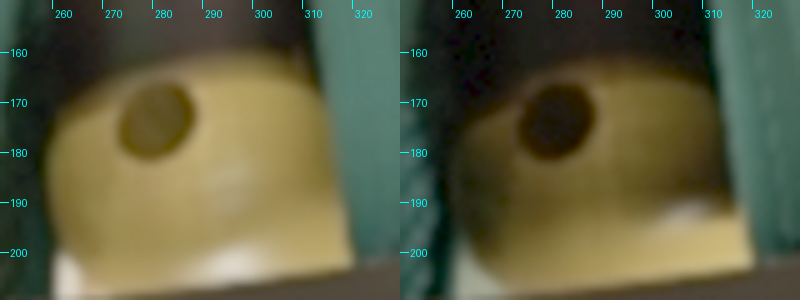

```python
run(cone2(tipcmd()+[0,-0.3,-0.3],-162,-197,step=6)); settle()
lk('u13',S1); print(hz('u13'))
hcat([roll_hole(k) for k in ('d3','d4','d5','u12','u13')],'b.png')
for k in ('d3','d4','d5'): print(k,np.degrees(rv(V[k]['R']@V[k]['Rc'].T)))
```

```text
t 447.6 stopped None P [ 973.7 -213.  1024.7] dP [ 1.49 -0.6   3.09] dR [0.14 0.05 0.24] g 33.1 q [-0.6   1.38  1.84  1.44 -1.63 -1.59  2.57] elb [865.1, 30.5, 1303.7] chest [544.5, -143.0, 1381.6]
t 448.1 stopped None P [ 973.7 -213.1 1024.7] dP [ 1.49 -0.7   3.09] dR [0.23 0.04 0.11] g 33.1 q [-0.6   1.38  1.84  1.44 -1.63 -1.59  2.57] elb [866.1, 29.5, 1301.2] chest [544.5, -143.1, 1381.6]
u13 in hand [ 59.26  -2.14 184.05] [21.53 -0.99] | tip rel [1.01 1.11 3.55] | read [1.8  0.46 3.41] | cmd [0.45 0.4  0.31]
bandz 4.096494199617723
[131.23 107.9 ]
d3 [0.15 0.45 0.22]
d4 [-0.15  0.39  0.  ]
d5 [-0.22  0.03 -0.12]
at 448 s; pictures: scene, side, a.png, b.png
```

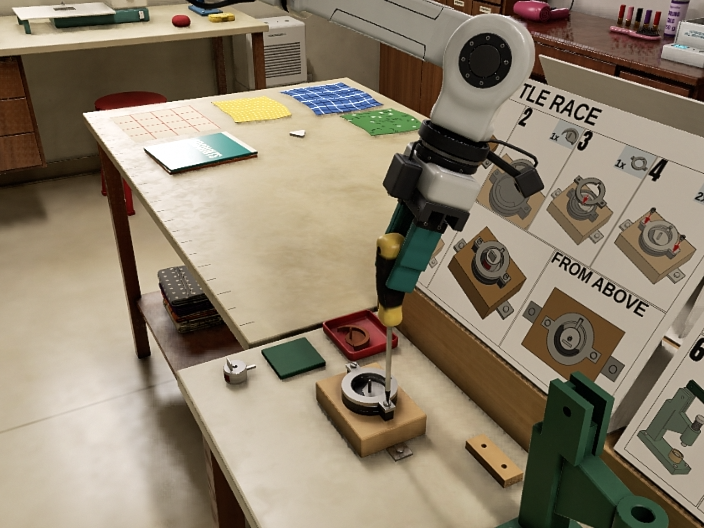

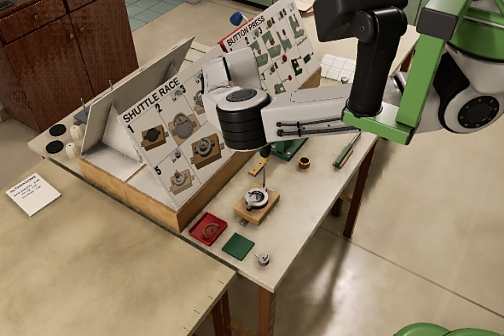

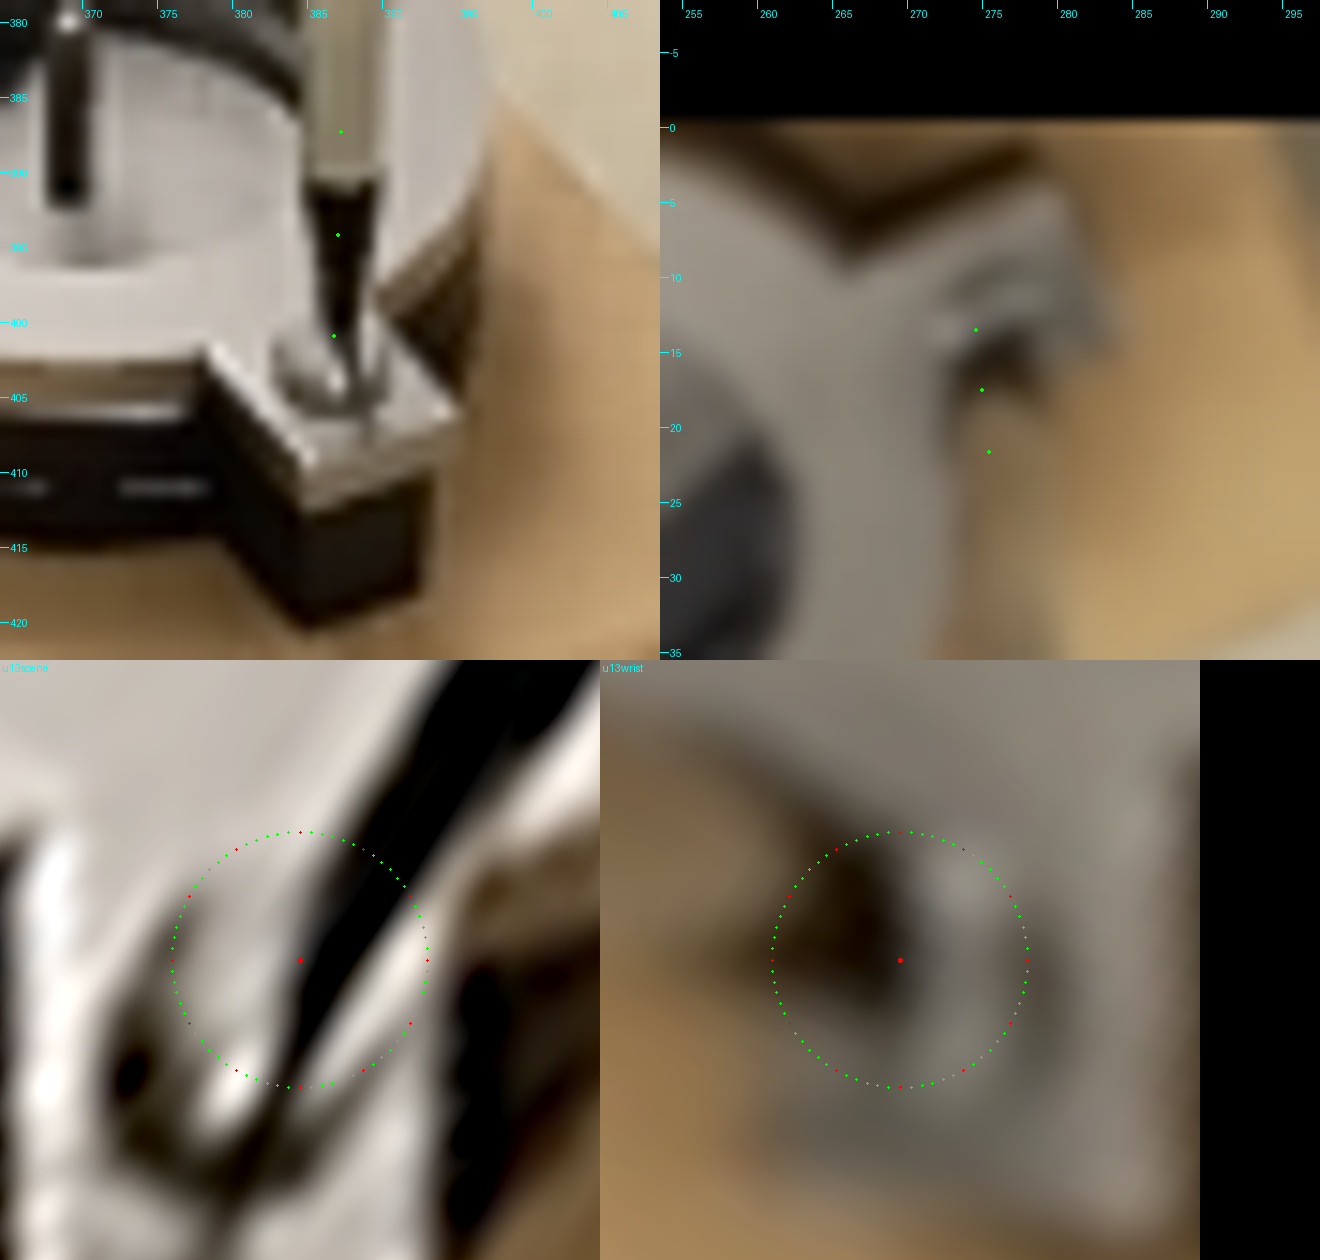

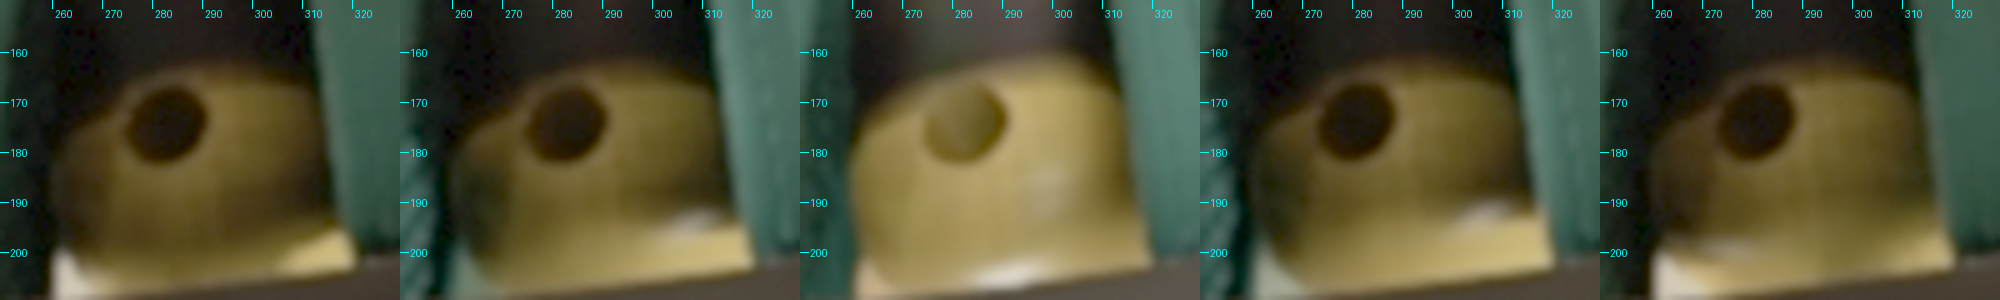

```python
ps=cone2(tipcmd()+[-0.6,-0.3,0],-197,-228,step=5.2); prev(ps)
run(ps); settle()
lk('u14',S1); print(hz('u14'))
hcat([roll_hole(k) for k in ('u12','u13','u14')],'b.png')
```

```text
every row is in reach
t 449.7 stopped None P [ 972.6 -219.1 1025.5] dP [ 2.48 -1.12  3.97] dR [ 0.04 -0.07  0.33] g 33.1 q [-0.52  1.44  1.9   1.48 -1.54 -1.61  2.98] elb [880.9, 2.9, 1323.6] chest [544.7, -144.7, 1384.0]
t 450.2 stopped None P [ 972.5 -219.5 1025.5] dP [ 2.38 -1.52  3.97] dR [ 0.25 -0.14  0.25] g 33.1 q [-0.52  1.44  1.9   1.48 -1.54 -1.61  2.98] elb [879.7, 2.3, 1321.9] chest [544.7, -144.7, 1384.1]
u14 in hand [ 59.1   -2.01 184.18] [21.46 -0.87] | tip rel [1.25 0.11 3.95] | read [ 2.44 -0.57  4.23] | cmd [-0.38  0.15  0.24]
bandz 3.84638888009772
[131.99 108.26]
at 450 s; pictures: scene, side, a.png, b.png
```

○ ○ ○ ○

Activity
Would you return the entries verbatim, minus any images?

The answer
```python
run(cone2(tipcmd()+[0,-0.3,-0.3],-162,-197,step=6)); settle()
lk('u13',S1); print(hz('u13'))
hcat([roll_hole(k) for k in ('d3','d4','d5','u12','u13')],'b.png')
for k in ('d3','d4','d5'): print(k,np.degrees(rv(V[k]['R']@V[k]['Rc'].T)))
```

```text
t 447.6 stopped None P [ 973.7 -213.  1024.7] dP [ 1.49 -0.6   3.09] dR [0.14 0.05 0.24] g 33.1 q [-0.6   1.38  1.84  1.44 -1.63 -1.59  2.57] elb [865.1, 30.5, 1303.7] chest [544.5, -143.0, 1381.6]
t 448.1 stopped None P [ 973.7 -213.1 1024.7] dP [ 1.49 -0.7   3.09] dR [0.23 0.04 0.11] g 33.1 q [-0.6   1.38  1.84  1.44 -1.63 -1.59  2.57] elb [866.1, 29.5, 1301.2] chest [544.5, -143.1, 1381.6]
u13 in hand [ 59.26  -2.14 184.05] [21.53 -0.99] | tip rel [1.01 1.11 3.55] | read [1.8  0.46 3.41] | cmd [0.45 0.4  0.31]
bandz 4.096494199617723
[131.23 107.9 ]
d3 [0.15 0.45 0.22]
d4 [-0.15  0.39  0.  ]
d5 [-0.22  0.03 -0.12]
at 448 s; pictures: scene, side, a.png, b.png
```





```python
ps=cone2(tipcmd()+[-0.6,-0.3,0],-197,-228,step=5.2); prev(ps)
run(ps); settle()
lk('u14',S1); print(hz('u14'))
hcat([roll_hole(k) for k in ('u12','u13','u14')],'b.png')
```

```text
every row is in reach
t 449.7 stopped None P [ 972.6 -219.1 1025.5] dP [ 2.48 -1.12  3.97] dR [ 0.04 -0.07  0.33] g 33.1 q [-0.52  1.44  1.9   1.48 -1.54 -1.61  2.98] elb [880.9, 2.9, 1323.6] chest [544.7, -144.7, 1384.0]
t 450.2 stopped None P [ 972.5 -219.5 1025.5] dP [ 2.38 -1.52  3.97] dR [ 0.25 -0.14  0.25] g 33.1 q [-0.52  1.44  1.9   1.48 -1.54 -1.61  2.98] elb [879.7, 2.3, 1321.9] chest [544.7, -144.7, 1384.1]
u14 in hand [ 59.1   -2.01 184.18] [21.46 -0.87] | tip rel [1.25 0.11 3.95] | read [ 2.44 -0.57  4.23] | cmd [-0.38  0.15  0.24]
bandz 3.84638888009772
[131.99 108.26]
at 450 s; pictures: scene, side, a.png, b.png
```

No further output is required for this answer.